De plus, contrairement aux fabricants européens, leurs concurrents chinois produisent eux-mêmes une grande partie de leurs composants. Ils sont donc beaucoup moins dépendants des fournisseurs. Certains produisent non seulement leurs batteries, et ont même un accès direct aux fameuses "terres rares" nécessaires à la fabrication des batteries.
Toutefois, la plupart des marques chinoises n'ont que peu ou pas d'expérience de notre mode de fonctionnement occidental. Elles ne peuvent pas non plus compter sur un réseau de distributeurs bien développé. Mais, là aussi, elles rattrapent leur retard à la vitesse de l'éclair et concluent des accords de coopération avec de grands groupes automobiles internationaux tels que Van Mossel, Hedin, Inchcape et Astara.
À la dernière minute, une exception a été prévue pour les indépendants qui ne travaillent pas dans une entreprise et qui souhaitent acheter ou louer une voiture hybride rechargeable en 2026.
Qui achète quoi ?
Le choix de la voiture dépend de plusieurs facteurs tels que les préférences personnelles, le budget et le statut social. Dans le cas des médecins généralistes et des médecins spécialistes, les politiques publiques contribuent à déterminer ce choix. Dans notre pays, la fiscalité automobile diffère selon la région où l'on vit et travaille, et il est conseillé de demander l'avis d'un consultant indépendant. Dans notre cas, il s'agit de Dieter Quartier de Car-Matchers. Une consultation avec un tel conseiller coûte entre deux et trois cents euros, mais peut rapidement rapporter un avantage financier de plusieurs milliers d'euros.
Depuis le 1er janvier 2026, un nouveau régime de déduction fiscale est en vigueur. Il stipule qu'une voiture de société achetée ou louée doit être totalement exempte d'émissions de CO2 pour pouvoir bénéficier d'une déduction fiscale sur les frais de voiture. En pratique, cela signifie que la voiture doit être 100 % électrique ou à hydrogène.
Contre toute attente, le gouvernement a prévu, à la dernière minute, une exception pour les indépendants qui ne travaillent pas dans une entreprise et qui souhaitent acheter ou louer un véhicule hybride rechargeable en 2026.

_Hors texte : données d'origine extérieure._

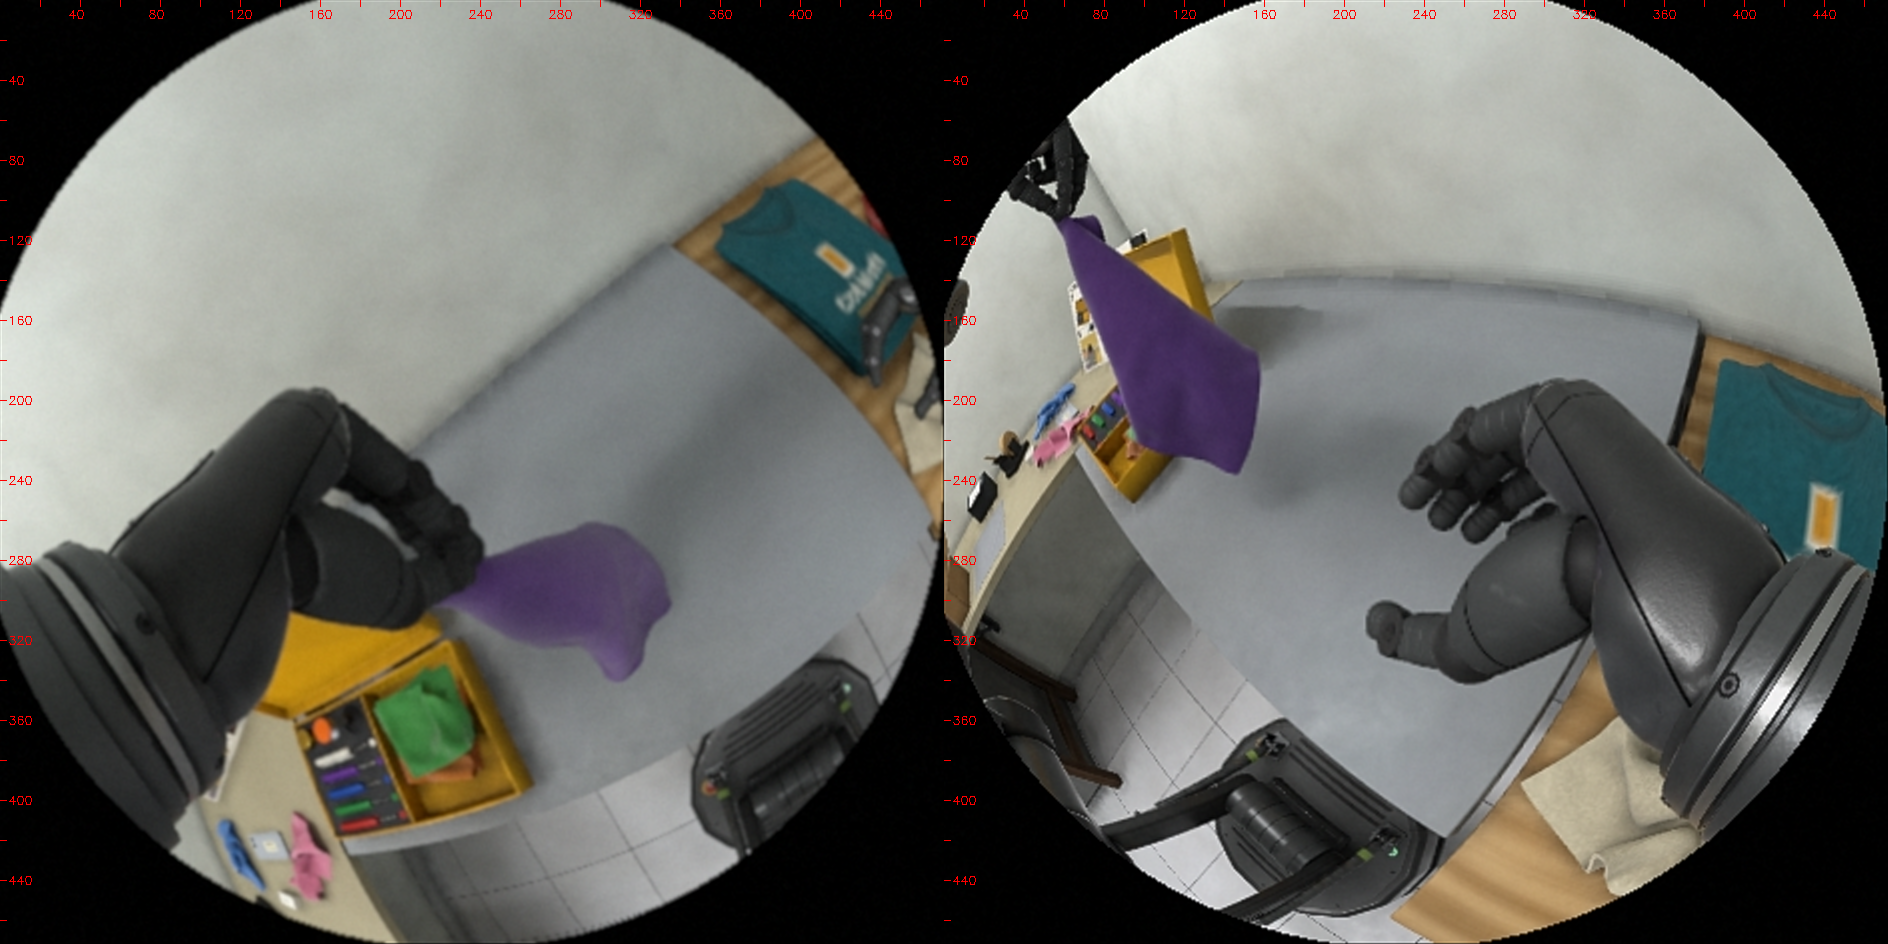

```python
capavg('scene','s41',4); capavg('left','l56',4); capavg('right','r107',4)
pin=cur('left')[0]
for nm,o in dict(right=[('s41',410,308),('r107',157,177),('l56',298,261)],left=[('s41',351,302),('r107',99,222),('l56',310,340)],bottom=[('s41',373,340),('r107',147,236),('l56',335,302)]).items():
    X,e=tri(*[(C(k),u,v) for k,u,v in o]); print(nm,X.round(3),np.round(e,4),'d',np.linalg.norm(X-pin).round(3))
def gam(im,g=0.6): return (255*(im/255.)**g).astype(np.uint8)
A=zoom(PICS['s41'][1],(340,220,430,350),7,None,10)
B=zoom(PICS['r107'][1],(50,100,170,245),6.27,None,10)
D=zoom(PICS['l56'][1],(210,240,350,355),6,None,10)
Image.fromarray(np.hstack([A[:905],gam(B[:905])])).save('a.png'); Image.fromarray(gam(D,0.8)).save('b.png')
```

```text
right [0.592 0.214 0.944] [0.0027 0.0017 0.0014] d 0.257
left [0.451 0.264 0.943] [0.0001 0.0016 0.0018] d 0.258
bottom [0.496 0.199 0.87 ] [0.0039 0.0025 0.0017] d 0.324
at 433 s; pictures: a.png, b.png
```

Le nouveau régime fait une distinction entre les véhicules hybrides rechargeables qui répondent à la norme Euro 6e bis et ceux qui n'y répondent pas. Dans le premier cas, le véhicule hybride rechargeable est déductible selon la formule 120 % - (0,5 % x [émissions de CO2]) si votre voiture émet au maximum 50 g/km. En pratique, vous bénéficiez alors d'une déductibilité de 95 à 100 %.
Si votre voiture émet entre 51 et 75 g/km, vous retombez sur un taux forfaitaire de 75 %. Le même taux s'applique aux véhicules hybrides rechargeables qui ne répondent pas à la nouvelle norme et émettent au maximum 50 g/km. L'électricité est toujours déductible à 100 %, quelles que soient les émissions de CO2; le carburant, par contre, n'est plus déductible.
Bien entendu, d'autres facteurs déterminent le coût final de votre voiture. Par exemple, l'utilisation de votre voiture, le kilométrage, le style de conduite et le modèle ont un impact qu'il ne faut pas sous-estimer. « Certains se demandent également s'il est judicieux d'utiliser une voiture électrique comme batterie domestique », explique Dieter Quartier, qui précise que la réponse à cette question dépend de plusieurs facteurs.
En résumé, toute personne ayant l'intention d'acheter ou de louer une nouvelle voiture de société ferait bien de demander l'avis d'un expert. Économiser sur les mauvais postes de dépenses pourrait vous coûter cher.